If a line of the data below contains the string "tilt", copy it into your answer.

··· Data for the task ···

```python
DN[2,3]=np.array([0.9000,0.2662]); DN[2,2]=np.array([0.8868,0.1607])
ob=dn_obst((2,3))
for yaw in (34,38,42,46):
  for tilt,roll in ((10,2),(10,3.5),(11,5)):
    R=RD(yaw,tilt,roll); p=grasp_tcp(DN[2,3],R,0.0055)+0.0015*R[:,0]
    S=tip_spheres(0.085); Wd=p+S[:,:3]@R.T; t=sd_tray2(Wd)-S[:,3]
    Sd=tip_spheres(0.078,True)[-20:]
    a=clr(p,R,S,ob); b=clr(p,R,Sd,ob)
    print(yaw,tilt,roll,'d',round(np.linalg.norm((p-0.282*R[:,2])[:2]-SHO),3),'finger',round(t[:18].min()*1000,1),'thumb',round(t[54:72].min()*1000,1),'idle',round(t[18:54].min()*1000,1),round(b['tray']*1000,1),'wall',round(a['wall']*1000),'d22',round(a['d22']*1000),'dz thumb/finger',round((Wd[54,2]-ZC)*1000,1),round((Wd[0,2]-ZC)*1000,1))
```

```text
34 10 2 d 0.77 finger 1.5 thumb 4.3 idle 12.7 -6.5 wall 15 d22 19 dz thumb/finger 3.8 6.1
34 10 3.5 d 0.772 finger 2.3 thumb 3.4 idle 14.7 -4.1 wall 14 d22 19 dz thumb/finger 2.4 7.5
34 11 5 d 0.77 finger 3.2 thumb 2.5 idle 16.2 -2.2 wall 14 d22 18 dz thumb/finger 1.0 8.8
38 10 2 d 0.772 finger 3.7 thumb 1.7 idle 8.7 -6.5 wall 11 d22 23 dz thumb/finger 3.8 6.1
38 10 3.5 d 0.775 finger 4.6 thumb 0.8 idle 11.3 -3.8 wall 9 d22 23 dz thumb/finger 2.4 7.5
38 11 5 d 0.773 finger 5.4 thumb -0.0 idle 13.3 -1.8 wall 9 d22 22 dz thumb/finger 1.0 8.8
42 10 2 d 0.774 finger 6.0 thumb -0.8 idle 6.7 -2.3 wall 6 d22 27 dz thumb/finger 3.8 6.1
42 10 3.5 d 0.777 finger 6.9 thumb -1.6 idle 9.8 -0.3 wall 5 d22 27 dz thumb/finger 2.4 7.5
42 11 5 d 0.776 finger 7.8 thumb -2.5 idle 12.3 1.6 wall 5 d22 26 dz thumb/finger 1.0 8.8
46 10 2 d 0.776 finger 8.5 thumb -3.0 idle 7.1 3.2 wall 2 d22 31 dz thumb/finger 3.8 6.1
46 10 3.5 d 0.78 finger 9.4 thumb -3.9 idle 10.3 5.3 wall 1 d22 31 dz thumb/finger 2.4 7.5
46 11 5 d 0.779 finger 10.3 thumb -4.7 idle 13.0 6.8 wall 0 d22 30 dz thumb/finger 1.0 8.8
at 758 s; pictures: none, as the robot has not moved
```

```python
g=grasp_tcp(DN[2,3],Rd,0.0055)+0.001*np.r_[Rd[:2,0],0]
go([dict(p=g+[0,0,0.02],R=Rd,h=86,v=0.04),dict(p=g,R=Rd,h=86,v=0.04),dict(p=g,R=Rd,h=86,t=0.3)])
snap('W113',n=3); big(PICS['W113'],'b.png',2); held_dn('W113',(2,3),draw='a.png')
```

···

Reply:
  for tilt,roll in ((10,2),(10,3.5),(11,5)):
    R=RD(yaw,tilt,roll); p=grasp_tcp(DN[2,3],R,0.0055)+0.0015*R[:,0]
    print(yaw,tilt,roll,'d',round(np.linalg.norm((p-0.282*R[:,2])[:2]-SHO),3),'finger',round(t[:18].min()*1000,1),'thumb',round(t[54:72].min()*1000,1),'idle',round(t[18:54].min()*1000,1),round(b['tray']*1000,1),'wall',round(a['wall']*1000),'d22',round(a['d22']*1000),'dz thumb/finger',round((Wd[54,2]-ZC)*1000,1),round((Wd[0,2]-ZC)*1000,1))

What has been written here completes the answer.